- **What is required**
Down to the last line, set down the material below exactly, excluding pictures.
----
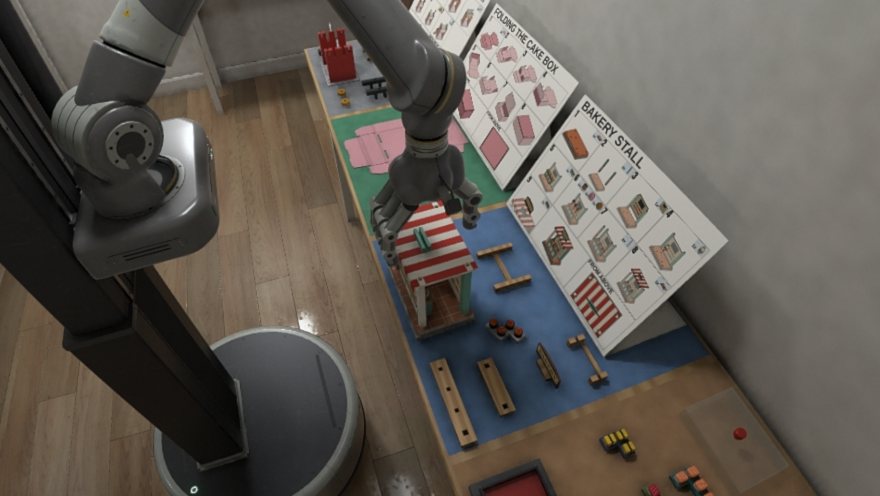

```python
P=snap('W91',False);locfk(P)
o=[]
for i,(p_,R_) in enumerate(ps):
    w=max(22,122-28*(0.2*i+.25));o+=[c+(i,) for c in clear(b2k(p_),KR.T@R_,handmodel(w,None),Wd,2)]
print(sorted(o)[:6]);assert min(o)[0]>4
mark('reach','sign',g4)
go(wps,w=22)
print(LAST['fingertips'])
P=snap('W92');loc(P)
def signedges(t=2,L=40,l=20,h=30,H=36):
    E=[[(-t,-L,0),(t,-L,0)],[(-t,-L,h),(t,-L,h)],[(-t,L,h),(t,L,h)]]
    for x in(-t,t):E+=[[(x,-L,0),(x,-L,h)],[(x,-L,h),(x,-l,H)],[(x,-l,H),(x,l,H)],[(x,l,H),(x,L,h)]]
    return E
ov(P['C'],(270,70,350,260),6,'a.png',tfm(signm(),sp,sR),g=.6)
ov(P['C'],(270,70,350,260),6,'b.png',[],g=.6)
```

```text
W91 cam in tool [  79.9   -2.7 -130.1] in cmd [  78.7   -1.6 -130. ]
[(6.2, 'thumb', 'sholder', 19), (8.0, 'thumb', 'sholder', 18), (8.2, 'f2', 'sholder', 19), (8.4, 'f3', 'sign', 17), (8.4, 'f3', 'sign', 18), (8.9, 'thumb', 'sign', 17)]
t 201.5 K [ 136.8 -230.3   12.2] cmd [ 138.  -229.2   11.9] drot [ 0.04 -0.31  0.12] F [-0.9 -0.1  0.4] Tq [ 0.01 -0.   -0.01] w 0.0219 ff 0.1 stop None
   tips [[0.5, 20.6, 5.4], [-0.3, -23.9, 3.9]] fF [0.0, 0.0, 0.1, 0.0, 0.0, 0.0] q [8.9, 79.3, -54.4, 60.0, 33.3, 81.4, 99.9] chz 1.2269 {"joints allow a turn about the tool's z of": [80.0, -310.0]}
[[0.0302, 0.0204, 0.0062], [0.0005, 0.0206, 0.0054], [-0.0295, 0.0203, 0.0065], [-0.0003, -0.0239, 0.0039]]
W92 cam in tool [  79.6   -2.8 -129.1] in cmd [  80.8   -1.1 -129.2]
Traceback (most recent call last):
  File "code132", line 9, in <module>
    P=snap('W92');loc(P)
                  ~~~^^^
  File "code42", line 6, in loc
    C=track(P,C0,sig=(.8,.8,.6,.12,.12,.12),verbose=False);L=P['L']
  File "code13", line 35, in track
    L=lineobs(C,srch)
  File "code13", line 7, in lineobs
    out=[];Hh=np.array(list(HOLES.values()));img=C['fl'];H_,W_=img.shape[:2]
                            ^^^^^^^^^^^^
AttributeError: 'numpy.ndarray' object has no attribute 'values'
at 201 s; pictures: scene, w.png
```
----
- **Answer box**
```python
P=snap('W91',False);locfk(P)
o=[]
for i,(p_,R_) in enumerate(ps):
    w=max(22,122-28*(0.2*i+.25));o+=[c+(i,) for c in clear(b2k(p_),KR.T@R_,handmodel(w,None),Wd,2)]
print(sorted(o)[:6]);assert min(o)[0]>4
mark('reach','sign',g4)
go(wps,w=22)
print(LAST['fingertips'])
P=snap('W92');loc(P)
def signedges(t=2,L=40,l=20,h=30,H=36):
    E=[[(-t,-L,0),(t,-L,0)],[(-t,-L,h),(t,-L,h)],[(-t,L,h),(t,L,h)]]
    for x in(-t,t):E+=[[(x,-L,0),(x,-L,h)],[(x,-L,h),(x,-l,H)],[(x,-l,H),(x,l,H)],[(x,l,H),(x,L,h)]]
    return E
ov(P['C'],(270,70,350,260),6,'a.png',tfm(signm(),sp,sR),g=.6)
ov(P['C'],(270,70,350,260),6,'b.png',[],g=.6)
```

```text
W91 cam in tool [  79.9   -2.7 -130.1] in cmd [  78.7   -1.6 -130. ]
[(6.2, 'thumb', 'sholder', 19), (8.0, 'thumb', 'sholder', 18), (8.2, 'f2', 'sholder', 19), (8.4, 'f3', 'sign', 17), (8.4, 'f3', 'sign', 18), (8.9, 'thumb', 'sign', 17)]
t 201.5 K [ 136.8 -230.3   12.2] cmd [ 138.  -229.2   11.9] drot [ 0.04 -0.31  0.12] F [-0.9 -0.1  0.4] Tq [ 0.01 -0.   -0.01] w 0.0219 ff 0.1 stop None
   tips [[0.5, 20.6, 5.4], [-0.3, -23.9, 3.9]] fF [0.0, 0.0, 0.1, 0.0, 0.0, 0.0] q [8.9, 79.3, -54.4, 60.0, 33.3, 81.4, 99.9] chz 1.2269 {"joints allow a turn about the tool's z of": [80.0, -310.0]}
[[0.0302, 0.0204, 0.0062], [0.0005, 0.0206, 0.0054], [-0.0295, 0.0203, 0.0065], [-0.0003, -0.0239, 0.0039]]
W92 cam in tool [  79.6   -2.8 -129.1] in cmd [  80.8   -1.1 -129.2]
Traceback (most recent call last):
  File "code132", line 9, in <module>
    P=snap('W92');loc(P)
                  ~~~^^^
  File "code42", line 6, in loc
    C=track(P,C0,sig=(.8,.8,.6,.12,.12,.12),verbose=False);L=P['L']
  File "code13", line 35, in track
    L=lineobs(C,srch)
  File "code13", line 7, in lineobs
    out=[];Hh=np.array(list(HOLES.values()));img=C['fl'];H_,W_=img.shape[:2]
                            ^^^^^^^^^^^^
AttributeError: 'numpy.ndarray' object has no attribute 'values'
at 201 s; pictures: scene, w.png
```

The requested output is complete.